去年の二松で行われた講演会で触れられて以来、ずっと欲しかったんすよー。
この本は、『演義』のストーリー解説と仙石先生の論文との、ふたつのパートに分かれております。『演義』ストーリーはかなり丁寧に書かれてまして、また各章を「孝」「悪」「義」「色」「愛」「賢」とテーマに分けて整理するなど、初心者も意識して書かれたのはないでしょうか。もちろん三国志を趣味とする猛者の方にも読みごたえは充分。幅広い層の三国志ファンにオススメしたい一冊ですね。
仙石先生の論文ですが、毛宗崗本における女性に関する表現の特徴を、過去の李卓吾本などとの対比によって解明する、という感じでしょうかね。普段あまり目にすることができない李本の記述や毛本の評が読めることもいいですね。
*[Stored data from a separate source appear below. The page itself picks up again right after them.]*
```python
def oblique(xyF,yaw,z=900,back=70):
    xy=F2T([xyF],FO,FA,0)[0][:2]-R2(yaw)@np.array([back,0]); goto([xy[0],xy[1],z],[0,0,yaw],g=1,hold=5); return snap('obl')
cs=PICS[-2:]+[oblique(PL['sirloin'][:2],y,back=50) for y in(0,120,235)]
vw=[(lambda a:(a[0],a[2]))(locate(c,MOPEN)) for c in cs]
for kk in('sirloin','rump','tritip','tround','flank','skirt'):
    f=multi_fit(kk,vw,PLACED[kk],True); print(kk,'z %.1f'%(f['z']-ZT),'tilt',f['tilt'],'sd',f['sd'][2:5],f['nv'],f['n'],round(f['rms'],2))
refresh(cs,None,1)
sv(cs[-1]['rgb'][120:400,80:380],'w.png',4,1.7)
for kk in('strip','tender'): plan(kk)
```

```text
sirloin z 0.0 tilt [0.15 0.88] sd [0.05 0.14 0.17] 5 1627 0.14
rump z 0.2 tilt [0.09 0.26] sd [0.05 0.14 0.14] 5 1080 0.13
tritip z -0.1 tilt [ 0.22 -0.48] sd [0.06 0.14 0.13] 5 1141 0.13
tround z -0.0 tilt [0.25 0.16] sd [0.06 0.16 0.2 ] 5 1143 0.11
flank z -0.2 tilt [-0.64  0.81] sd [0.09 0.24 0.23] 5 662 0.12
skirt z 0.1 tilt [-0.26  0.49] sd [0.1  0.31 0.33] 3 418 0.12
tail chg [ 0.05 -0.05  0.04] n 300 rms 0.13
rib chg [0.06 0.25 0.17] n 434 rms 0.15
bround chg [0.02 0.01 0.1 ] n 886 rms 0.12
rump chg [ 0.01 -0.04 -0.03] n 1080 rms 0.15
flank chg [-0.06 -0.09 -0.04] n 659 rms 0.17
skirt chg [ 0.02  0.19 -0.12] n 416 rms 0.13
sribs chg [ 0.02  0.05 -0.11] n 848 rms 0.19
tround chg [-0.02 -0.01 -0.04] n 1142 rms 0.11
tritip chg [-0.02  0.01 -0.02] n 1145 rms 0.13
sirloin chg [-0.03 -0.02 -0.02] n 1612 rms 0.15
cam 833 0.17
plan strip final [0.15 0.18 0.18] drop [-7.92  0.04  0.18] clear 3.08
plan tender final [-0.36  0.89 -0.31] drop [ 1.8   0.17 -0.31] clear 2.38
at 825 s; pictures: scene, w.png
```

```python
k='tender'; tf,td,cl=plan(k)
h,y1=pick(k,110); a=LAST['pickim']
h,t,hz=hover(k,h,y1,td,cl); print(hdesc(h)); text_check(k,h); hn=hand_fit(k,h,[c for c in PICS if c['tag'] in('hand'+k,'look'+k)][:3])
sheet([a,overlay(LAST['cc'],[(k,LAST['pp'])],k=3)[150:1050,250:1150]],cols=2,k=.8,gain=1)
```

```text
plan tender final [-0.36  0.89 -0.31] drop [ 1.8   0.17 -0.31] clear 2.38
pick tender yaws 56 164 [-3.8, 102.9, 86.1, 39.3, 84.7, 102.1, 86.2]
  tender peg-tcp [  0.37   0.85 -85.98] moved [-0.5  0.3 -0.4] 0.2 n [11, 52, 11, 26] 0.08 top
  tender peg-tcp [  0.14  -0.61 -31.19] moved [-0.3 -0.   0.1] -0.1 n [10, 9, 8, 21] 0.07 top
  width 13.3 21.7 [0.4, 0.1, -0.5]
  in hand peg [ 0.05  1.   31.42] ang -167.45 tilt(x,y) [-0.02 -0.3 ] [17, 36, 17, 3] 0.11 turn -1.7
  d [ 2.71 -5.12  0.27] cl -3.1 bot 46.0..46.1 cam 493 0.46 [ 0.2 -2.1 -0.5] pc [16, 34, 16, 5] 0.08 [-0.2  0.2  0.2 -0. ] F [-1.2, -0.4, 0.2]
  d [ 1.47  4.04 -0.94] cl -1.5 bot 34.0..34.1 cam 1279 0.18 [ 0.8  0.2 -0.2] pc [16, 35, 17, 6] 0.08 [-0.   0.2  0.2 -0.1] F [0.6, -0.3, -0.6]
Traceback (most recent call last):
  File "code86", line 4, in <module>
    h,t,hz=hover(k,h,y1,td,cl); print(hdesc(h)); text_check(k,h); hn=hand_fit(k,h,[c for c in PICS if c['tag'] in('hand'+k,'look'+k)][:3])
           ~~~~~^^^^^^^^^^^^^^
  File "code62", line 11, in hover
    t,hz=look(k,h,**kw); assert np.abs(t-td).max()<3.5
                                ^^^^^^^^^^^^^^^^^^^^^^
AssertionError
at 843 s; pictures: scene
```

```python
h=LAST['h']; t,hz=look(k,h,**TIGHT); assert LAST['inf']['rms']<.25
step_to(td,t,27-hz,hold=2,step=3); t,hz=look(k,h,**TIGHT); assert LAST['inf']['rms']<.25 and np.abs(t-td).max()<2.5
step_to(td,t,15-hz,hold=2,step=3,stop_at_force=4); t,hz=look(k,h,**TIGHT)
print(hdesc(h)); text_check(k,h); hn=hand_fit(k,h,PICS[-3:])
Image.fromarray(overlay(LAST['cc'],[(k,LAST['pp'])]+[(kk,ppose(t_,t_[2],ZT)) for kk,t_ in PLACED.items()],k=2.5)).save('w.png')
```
以下、「孝」「義」「色」「賢」をざっくりとした要約しました。なにぶんあまりいいまとめとは言えずわかりにくいでしょうが、そんな方にはこちらをドゾー( ゚∀゚)つ●
はしがき
劉安のエピソードを引き、妻を殺すような男を勧誘する劉備や、妻は殺しても母への孝を言い訳に断る劉安への疑問
義浩「なんでですか?」
仙石「”割股”でしょうJK」
明清代は「割股」という、肉を削いで食べさせるという「孝」の表現があった。
仙石「ここでは、劉備がたくさん食べたので、削ぎすぎましたね。だから死んだのでしょ」
曹操はその後劉安に褒美を与えている。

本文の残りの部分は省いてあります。